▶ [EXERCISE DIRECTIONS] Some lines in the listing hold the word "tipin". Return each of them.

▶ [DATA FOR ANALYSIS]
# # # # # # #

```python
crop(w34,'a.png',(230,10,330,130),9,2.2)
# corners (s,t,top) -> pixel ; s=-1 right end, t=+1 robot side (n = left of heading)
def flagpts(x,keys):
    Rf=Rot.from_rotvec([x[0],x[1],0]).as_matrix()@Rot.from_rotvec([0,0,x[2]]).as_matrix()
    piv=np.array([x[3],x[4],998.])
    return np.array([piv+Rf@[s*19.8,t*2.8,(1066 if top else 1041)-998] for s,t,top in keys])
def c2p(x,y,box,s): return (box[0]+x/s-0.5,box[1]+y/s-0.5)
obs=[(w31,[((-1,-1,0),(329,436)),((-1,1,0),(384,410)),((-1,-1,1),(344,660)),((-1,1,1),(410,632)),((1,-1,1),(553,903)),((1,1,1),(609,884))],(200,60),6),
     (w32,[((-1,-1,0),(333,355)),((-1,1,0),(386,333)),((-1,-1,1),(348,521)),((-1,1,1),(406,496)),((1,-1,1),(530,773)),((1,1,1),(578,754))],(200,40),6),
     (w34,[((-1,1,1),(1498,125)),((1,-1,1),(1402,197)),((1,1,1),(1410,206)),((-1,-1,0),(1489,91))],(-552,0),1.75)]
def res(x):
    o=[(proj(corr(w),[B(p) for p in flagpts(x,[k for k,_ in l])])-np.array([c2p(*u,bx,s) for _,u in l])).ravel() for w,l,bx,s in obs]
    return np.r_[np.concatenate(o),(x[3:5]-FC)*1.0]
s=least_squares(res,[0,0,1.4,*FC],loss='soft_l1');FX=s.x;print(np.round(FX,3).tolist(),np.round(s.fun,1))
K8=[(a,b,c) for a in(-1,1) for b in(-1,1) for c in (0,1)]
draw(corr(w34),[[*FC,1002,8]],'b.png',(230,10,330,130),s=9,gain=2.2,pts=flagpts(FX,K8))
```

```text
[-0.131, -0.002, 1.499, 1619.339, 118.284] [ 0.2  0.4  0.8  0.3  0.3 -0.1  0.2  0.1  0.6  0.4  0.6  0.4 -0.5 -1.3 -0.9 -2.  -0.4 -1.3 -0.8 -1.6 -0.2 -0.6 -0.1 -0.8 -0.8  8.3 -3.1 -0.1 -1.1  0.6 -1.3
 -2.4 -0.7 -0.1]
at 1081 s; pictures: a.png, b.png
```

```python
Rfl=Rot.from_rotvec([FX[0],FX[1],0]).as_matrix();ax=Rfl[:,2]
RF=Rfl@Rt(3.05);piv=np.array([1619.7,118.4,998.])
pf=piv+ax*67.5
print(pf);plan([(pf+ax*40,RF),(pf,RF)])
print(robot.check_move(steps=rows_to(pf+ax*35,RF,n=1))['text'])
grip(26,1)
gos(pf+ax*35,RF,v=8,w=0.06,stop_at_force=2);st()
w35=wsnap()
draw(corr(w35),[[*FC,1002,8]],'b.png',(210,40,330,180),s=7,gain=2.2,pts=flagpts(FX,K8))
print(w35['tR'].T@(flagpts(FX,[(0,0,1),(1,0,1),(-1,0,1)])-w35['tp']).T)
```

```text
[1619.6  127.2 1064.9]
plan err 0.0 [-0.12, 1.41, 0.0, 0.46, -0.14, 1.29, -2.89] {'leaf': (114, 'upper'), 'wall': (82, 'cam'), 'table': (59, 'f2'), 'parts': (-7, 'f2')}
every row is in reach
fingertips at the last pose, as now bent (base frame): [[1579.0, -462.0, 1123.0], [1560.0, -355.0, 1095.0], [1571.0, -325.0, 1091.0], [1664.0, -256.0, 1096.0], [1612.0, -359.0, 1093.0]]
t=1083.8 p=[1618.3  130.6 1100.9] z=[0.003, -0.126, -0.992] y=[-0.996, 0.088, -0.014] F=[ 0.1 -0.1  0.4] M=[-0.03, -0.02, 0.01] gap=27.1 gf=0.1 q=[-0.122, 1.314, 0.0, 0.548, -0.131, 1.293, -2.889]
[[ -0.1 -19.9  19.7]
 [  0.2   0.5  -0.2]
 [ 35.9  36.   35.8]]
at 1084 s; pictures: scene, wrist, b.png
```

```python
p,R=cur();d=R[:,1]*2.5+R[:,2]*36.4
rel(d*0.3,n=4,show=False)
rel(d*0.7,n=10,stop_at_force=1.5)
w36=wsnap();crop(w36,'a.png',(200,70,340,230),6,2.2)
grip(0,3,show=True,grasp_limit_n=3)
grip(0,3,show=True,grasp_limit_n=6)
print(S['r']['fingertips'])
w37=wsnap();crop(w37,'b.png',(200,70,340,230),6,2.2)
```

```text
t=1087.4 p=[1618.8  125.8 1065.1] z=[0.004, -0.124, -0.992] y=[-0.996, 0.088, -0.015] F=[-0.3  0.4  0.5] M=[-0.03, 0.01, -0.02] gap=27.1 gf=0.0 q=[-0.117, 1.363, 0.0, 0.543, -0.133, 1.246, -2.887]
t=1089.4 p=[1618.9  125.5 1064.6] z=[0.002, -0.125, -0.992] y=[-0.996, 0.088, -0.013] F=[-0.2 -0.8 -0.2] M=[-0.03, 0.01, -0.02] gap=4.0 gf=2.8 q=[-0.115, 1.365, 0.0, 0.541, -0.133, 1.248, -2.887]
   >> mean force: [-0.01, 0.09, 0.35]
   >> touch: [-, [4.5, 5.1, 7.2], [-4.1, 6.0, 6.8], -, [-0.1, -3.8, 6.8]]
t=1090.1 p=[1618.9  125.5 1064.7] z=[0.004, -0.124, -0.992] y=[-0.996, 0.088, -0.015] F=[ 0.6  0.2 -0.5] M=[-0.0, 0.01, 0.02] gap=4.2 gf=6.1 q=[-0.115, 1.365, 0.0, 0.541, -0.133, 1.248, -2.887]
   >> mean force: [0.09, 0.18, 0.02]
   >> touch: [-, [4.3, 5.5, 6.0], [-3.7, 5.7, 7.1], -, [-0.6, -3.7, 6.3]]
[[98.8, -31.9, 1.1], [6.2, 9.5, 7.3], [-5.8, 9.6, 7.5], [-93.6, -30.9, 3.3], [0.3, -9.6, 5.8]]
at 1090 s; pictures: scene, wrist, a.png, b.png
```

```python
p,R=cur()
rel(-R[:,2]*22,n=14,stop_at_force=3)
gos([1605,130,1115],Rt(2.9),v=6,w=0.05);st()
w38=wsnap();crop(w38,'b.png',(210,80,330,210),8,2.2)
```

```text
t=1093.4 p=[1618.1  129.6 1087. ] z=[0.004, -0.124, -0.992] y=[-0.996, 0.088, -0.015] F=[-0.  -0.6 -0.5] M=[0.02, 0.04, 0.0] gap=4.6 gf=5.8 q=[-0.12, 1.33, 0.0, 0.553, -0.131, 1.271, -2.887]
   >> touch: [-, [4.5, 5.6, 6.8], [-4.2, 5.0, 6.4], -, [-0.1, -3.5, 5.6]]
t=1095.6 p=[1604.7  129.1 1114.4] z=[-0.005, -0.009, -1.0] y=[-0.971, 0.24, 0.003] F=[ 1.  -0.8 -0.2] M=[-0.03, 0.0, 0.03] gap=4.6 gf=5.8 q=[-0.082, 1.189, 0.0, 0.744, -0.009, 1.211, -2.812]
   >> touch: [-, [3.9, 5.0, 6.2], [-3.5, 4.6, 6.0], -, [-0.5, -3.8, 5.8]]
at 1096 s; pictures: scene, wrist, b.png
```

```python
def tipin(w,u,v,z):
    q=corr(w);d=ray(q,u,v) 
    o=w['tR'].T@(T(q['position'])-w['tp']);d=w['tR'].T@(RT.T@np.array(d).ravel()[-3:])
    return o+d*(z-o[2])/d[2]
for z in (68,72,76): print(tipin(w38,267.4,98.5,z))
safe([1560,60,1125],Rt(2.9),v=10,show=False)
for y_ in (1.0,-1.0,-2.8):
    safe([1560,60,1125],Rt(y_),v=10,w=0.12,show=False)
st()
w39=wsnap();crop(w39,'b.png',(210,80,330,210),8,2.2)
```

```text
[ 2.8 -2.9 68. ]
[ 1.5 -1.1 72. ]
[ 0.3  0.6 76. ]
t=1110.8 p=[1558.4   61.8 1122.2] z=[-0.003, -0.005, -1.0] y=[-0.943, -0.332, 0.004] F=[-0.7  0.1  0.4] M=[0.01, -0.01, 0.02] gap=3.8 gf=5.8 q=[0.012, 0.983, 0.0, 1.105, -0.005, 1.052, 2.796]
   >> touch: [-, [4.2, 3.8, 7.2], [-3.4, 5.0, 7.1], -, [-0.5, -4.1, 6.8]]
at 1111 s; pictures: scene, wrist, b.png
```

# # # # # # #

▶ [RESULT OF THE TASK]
def tipin(w,u,v,z):
for z in (68,72,76): print(tipin(w38,267.4,98.5,z))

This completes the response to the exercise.